Illinois Fight With Chicago Schools Escalates Over Bond Sales.

Illinois’s quest to take over Chicago’s schools intensified as Governor Bruce Rauner said the state can block the district from borrowing in the municipal-bond market, a claim the nation’s third-largest school system rejects.

The Illinois State Board of Education is investigating the finances of the district, which is facing projected deficits of $1 billion a year through 2020, and the Republican governor is pushing for legislation to strip the city of its control. The system has routinely relied on bond sales to help cover operating costs and push debt payments further off into the future.

“If it determined that any school district was in financial duress, the state board has the right — the legal authority — to block any debt offerings,” Rauner told reporters on Monday. “The state board has not ever chosen to do that for the city of Chicago. I hope that never becomes necessary, but we’ve got to be ready to take action and step in.”

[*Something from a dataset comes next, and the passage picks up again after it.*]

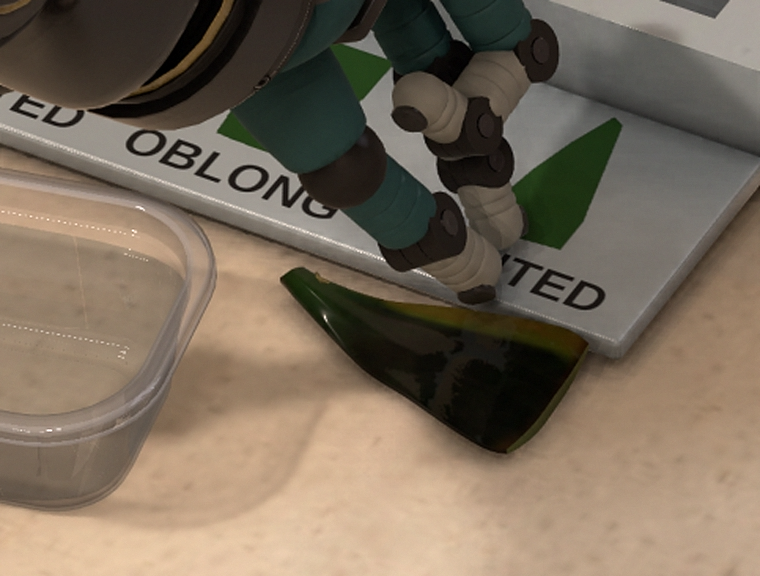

The Chicago Board of Education is struggling to avert insolvency after years of borrowing, drawing on its reserves and shortchanging the workers’ pension fund, which is causing its annual retirement payment to soar. With a junk credit rating, the board sold $725 million of bonds this month for yields as high as 8.5 percent, more than twice that demanded from most credit-worthy state and local governments.

The district said the state doesn’t have the power to keep it from borrowing, as Rauner claimed.

“The governor has come up with a number of novel legal theories,” Forrest Claypool, chief executive officer of the district, said in comments aired Monday on Chicago Tonight, a public-television show. “The statute is very clear that the authority he seeks to exercise does not apply to the Chicago public schools.”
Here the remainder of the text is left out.